As for your question, I'm the favorite of my dad, and even as a kid, I could tell it had negative effects on my other siblings. I hope that you will continue to find a way to explain to your other sons why their elder brother requires more of your attention than they do. And I believe you will find a way to make them feel as important and loved as much as their elder brother.

You get this sweet Mummy,❣️❣️❣️❣️❣️ and please do not beat yourself up too much.

It have not been easy for both parents to raise their kids not to talk of one parent doing the work alone. Weldone in the work you are doing , you will eventually cope.

Indeed sis
Thank you

And I believe you will find a way to make them feel as important and loved as much as their elder brother

This is taken note of my dear...it's a never ending lessons just like you mentioned. Maybe because they are still tender to understand my explanations but I will sure try out your suggestions
I deeply appreciate that, Funshee ♥️🧡

Let me start by saying you are not a terrible mom; there's just so much a parent can do, so stop beating yourself up.

All you need to do is to keep telling your 2nd and 3rd sons why their elder brother gets most of your attention. I believe with time they will get to understand you better.

And whenever you want to spend some time with them, try to create a balance. Let's assume you have 60 minutes to spend with them separately; you can start by giving them 15 minutes each and make it fun-filled, then give the remaining 30 minutes to their elder brother.

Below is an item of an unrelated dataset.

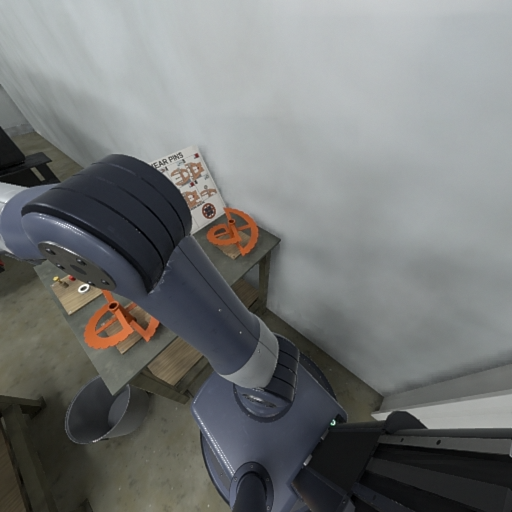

And also sometimes you can also make them be a part of the time you are spending with their elder.

Let's assume that you are asking your first son, A, is for what?. After he had answered, you can go ahead and also ask his younger brothers even if they already know, and after the answer, you go ahead and clap for all of them.

It can be tiring and overwhelming, but that's the best you can do. Trust God for grace and the Holy Spirit for His guidance.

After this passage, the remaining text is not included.